Делакруа подчинился. Он изнасиловал молодую девушку, убил ее, потом принес тело к пансиону, в котором она жила, облил минеральным маслом и поджег, надеясь скрыть следы своего преступления. Распространившись на здание, огонь сжег его дотла. При пожаре погибли еще шесть человек, из них двое детей. Других преступлений за Делакруа не числилось, и теперь он вновь стал мягким, сереньким человечком с озабоченным лицом, плешью и отросшими на затылке, длинными волосами. Ему предстояло посидеть на Старой Замыкалке, дабы она отправила его в мир иной… Однако нечто, сотворившее весь этот ужас, уже ушло, и теперь Делакруа лежал на тюремной койке, а его маленький дружок бегал у него по рукам. Пожалуй, в этом и заключалась самая большая трагедия: Старая Замыкалка никогда не сжигала то, что сидело у них внутри, как и нынче инъекции не отправляют это нечто в глубокий сон. Оно уходит, чтобы вселиться в кого-то еще, позволяя нам убить оболочку, которая по большому счету и так не живая.
Я вновь сосредоточился на гиганте.
– Если я разрешу Гарри снять с тебя цепи, ты будешь паинькой?
Он кивнул в той же манере, как и качал головой: вниз, вверх, вновь к середине. Странные его глаза все смотрели на меня. В них застыла умиротворенность, которой я, однако, боялся довериться. Рукой я дал сигнал Гарри, подошел, чтобы разомкнуть цепи. Теперь он не выказывал никаких признаков нервозности, даже когда опустился на колени между огромными ногами Коффи, чтобы снять ножные кандалы, и мне как-то полегчало.

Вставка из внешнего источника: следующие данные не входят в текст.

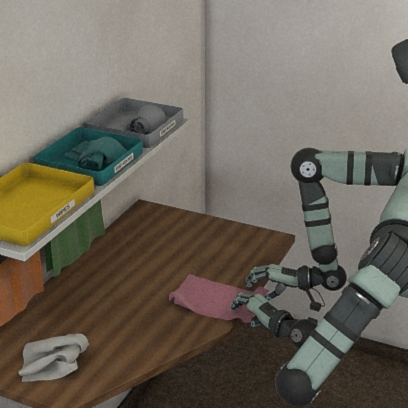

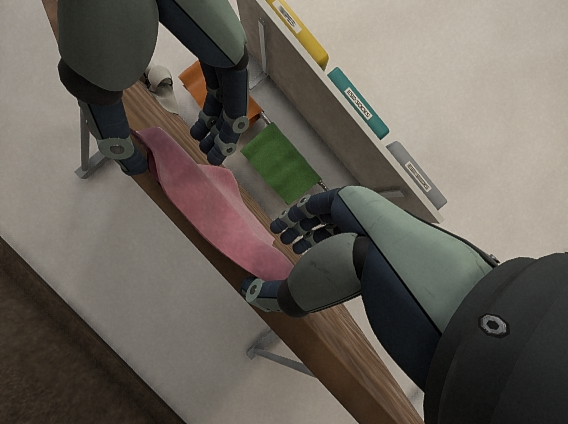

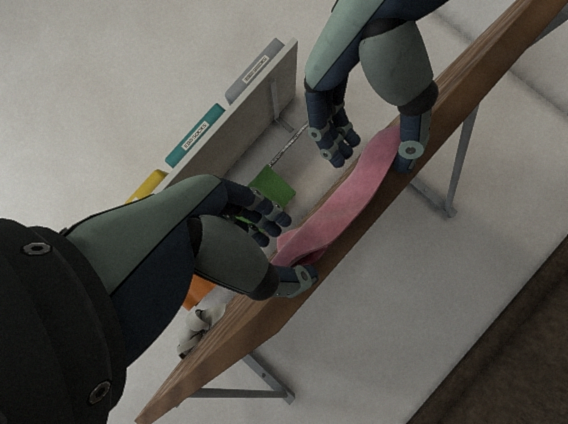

Гарри нервировало присутствие Перси, а интуиции Гарри я доверял. Собственно, я доверял интуиции всех постоянных сотрудников блока Е, за исключением Перси.
Перед всеми новоприбывшими я произношу короткую установочную речь, но в случае с Коффи я заколебался. Мне казалось, что по умственному развитию он ближе к дебилу, чем к нормальному человеку.
Пока с Коффи снимали цепи, кандалы, наручники, он стоял не шевелясь, спокойный, как першерон[5]. Когда Гарри вышел из камеры, я вновь оглядел своего нового подопечного и постучал пальцем по папке.
– Ты можешь говорить, здоровяк?
– Да, сэр босс, я могу говорить. – Голос густой, грохочущий, вызывающий ассоциации с ревущим тракторным двигателем. Говорил Коффи без южного акцента, но фразы строил как южанин. С одной стороны, он жил на Юге, с другой – не стал его частью. Вроде бы я не мог назвать его безграмотным, но и образования он явно не получил. В речи его, как и во многом другом, присутствовала какая-то тайна. А более всего меня тревожили его глаза, полные отстраненной умиротворенности, словно мыслями он был далеко, очень-очень далеко.
– Тебя зовут Джон Коффи.
– Да, сэр босс, совсем как напиток, только буквы другие.
– Так ты можешь произносить слова по буквам? Читать и писать?
– Только свою фамилию, босс, – искренне ответил он.